しかし、ある大手PEファンドは検討を重ねた結果、今回は小紅書への出資を断念したという。理由は二つだ。

一つ目の理由は、ユーザー1億人を超えるアプリの運営企業として、小紅書は規制当局の方針変更などに影響を受ける可能性が比較的大きいこと。二つ目の理由は、収益源が多様化されておらず、広告事業に大きく依存しているため、評価額の維持が難しいことだという。

過去1年、小紅書は商品認知から購入までの全ブロセスにおけるユーザーライフサイクルの自走体制構築を進めてきた。。

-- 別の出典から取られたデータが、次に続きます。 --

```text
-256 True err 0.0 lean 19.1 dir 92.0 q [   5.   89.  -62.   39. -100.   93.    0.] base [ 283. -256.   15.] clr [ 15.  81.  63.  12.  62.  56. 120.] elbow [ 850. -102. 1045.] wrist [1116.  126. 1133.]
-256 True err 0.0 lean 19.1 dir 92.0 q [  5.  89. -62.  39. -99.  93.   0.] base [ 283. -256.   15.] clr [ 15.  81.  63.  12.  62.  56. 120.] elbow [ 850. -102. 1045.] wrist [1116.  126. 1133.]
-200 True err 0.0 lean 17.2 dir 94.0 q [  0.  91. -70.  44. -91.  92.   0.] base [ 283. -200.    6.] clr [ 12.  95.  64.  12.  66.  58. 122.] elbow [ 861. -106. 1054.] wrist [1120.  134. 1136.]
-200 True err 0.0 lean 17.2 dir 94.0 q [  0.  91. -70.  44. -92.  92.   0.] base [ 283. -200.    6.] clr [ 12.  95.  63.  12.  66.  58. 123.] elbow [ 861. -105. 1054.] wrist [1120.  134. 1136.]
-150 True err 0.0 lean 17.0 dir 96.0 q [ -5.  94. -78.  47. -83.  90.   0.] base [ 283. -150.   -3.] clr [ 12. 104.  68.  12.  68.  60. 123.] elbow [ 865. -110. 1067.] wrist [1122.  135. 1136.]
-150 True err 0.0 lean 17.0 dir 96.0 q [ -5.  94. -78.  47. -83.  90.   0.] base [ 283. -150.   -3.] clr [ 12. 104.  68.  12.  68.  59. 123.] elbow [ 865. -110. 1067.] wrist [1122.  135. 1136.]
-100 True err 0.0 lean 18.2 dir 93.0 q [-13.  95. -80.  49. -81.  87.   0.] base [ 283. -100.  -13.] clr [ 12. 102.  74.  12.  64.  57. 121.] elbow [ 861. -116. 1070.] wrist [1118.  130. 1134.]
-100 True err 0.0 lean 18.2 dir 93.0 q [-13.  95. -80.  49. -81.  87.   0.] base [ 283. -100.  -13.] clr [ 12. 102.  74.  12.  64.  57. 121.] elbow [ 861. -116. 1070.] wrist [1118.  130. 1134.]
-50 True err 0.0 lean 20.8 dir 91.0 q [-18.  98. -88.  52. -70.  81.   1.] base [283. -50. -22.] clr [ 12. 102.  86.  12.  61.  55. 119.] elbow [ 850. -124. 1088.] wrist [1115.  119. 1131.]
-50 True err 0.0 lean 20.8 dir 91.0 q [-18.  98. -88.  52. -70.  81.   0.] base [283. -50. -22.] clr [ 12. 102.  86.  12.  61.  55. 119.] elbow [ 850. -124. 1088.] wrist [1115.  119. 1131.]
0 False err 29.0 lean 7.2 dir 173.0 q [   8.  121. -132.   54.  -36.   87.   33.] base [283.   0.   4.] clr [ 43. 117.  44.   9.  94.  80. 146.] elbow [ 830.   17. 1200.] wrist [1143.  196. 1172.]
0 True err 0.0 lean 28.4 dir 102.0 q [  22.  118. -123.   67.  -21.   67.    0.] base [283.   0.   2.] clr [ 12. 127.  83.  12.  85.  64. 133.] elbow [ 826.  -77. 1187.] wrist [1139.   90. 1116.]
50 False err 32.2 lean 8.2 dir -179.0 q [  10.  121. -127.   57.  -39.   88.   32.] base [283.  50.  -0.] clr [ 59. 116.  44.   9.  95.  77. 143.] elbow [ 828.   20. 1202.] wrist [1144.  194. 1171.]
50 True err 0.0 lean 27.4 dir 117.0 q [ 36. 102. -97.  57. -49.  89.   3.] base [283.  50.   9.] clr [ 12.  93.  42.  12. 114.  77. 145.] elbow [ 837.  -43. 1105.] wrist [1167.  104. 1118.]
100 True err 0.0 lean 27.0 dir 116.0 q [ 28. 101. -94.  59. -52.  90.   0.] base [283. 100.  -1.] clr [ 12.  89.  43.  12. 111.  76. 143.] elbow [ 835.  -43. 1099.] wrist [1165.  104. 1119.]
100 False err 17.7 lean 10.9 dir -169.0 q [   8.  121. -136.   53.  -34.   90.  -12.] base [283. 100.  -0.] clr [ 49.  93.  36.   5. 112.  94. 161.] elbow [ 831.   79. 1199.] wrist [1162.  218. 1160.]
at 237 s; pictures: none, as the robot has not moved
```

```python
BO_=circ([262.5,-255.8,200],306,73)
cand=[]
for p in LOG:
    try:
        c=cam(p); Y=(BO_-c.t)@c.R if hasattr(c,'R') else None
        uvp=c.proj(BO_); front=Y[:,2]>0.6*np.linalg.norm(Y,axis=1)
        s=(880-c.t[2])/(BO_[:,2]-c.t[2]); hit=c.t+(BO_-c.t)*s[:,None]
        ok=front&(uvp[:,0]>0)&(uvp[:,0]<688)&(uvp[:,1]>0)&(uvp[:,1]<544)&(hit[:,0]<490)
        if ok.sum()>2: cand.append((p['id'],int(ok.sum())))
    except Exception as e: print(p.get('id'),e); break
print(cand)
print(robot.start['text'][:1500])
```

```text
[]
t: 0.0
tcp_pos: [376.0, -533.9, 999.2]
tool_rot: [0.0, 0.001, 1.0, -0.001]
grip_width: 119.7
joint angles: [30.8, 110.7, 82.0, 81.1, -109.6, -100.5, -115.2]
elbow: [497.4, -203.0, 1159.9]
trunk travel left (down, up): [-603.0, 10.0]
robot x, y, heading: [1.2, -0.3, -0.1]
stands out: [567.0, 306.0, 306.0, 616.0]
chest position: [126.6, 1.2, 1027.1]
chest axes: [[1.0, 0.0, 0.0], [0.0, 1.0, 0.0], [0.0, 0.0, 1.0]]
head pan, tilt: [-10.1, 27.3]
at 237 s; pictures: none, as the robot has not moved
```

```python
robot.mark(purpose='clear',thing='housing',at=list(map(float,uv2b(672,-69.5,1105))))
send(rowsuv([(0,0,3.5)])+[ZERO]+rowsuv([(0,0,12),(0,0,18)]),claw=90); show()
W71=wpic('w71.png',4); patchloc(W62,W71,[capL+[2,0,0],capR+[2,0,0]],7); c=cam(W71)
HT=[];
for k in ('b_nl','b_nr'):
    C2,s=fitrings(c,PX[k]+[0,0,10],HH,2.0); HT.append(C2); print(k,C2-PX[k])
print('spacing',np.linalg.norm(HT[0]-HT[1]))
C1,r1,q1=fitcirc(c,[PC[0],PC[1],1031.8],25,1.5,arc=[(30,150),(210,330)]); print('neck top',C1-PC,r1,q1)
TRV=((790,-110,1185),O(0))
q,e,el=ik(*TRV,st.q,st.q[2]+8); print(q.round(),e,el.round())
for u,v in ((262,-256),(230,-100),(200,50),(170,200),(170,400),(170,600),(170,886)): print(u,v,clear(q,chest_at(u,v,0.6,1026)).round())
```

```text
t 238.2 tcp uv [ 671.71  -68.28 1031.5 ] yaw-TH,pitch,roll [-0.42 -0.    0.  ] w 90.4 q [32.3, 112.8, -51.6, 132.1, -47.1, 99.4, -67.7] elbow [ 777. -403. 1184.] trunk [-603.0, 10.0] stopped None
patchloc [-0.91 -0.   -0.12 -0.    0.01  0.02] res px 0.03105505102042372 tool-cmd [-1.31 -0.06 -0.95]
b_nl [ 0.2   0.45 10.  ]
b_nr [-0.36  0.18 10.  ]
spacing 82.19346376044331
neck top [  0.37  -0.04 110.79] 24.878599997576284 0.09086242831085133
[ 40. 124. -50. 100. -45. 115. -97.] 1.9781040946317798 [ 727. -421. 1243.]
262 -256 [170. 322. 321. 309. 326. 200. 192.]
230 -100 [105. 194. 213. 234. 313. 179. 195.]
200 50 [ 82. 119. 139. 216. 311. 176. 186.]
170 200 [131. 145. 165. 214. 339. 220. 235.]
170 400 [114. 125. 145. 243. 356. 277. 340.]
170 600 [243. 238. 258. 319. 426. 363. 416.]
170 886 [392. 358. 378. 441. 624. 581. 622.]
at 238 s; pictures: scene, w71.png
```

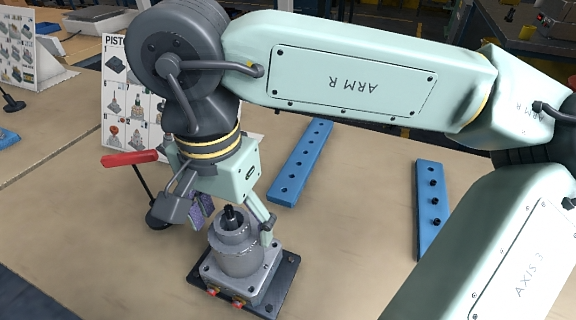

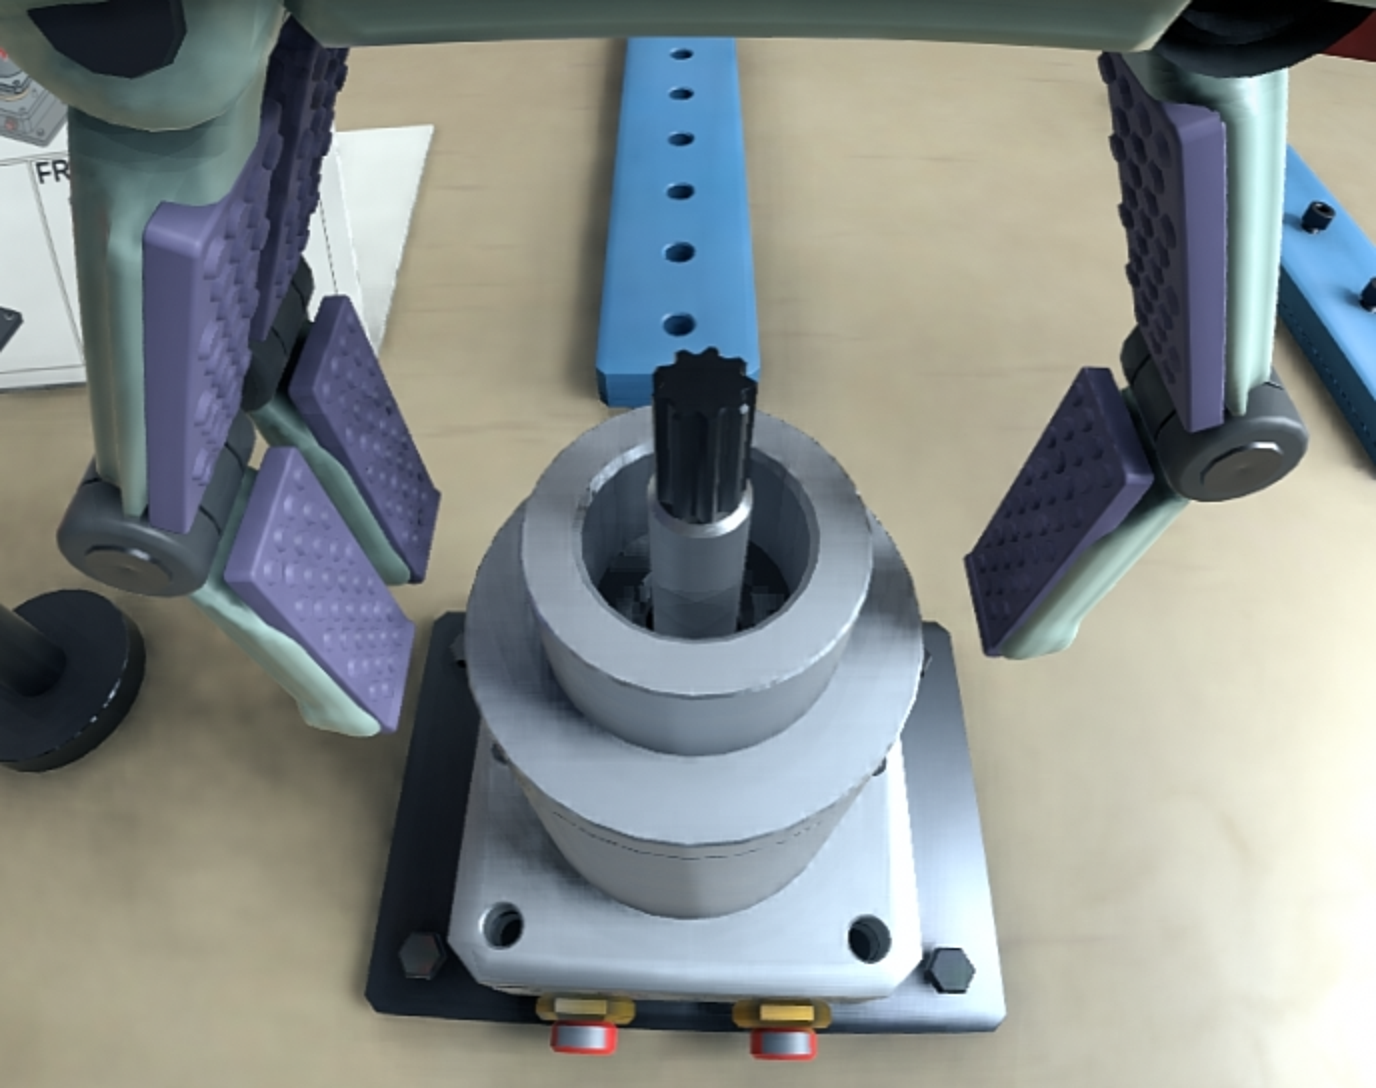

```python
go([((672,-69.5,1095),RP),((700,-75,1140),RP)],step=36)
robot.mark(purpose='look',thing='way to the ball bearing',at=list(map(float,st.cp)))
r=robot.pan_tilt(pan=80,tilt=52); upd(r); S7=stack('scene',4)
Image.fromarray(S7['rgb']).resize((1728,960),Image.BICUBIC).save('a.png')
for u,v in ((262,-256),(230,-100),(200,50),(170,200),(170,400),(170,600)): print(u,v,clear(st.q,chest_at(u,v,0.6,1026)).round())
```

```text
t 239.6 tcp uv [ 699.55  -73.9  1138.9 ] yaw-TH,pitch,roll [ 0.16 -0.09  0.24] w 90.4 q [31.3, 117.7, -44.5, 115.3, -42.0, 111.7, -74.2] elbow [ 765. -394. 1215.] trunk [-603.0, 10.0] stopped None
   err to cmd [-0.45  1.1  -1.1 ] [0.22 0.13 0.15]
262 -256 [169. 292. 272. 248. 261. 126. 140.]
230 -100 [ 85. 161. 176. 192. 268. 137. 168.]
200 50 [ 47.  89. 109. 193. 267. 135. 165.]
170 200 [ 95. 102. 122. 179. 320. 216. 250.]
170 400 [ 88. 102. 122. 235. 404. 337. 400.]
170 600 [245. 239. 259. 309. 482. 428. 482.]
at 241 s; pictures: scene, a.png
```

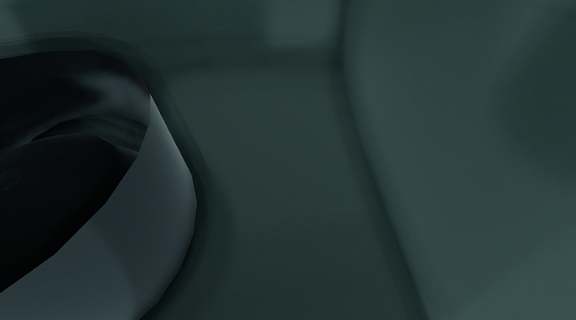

8月にはユーザーアカウントに設けてきた企業アカウント・個人アカウントの区分を廃止し、新たにプロアカウント・非プロアカウントの区分を設けた。プロアカウントを取得すれば、誰でも小紅書に出店できるようになり、企業がコンテンツを配信することも個人が出店することも可能になる。

同社が勢いを盛り返してきたことにライバルも注目している。中国のニュースメディア「晩点(Late Post)」によると、TikTok中国版の「抖音(Douyin)」は小紅書の研究に専念するチームを立ち上げたという。抖音は、小紅書をショート動画アプリ「快手(Kuaishou)」と同格に位置づけたとみられる。

今回の資金調達は、米国上場を断念した後に行われた。今年4月、ロイターは小紅書が年内に米国で上場する計画だと伝えた。しかし7月にはブルームバーグが小紅書は米国上場を保留にしたと報じ、その理由として、中国の関連当局が海外で上場する企業に対する規制を強化するためだとした。

複数メディアによる最新情報では、小紅書は上場先を米国から香港に変更し、少なくとも5億ドル(約560億円)を調達することを検討中だが、小紅書は報道を否定している。それでも、今回の資金調達を機に香港上場計画を本格的に始動させる可能性はあるだろう。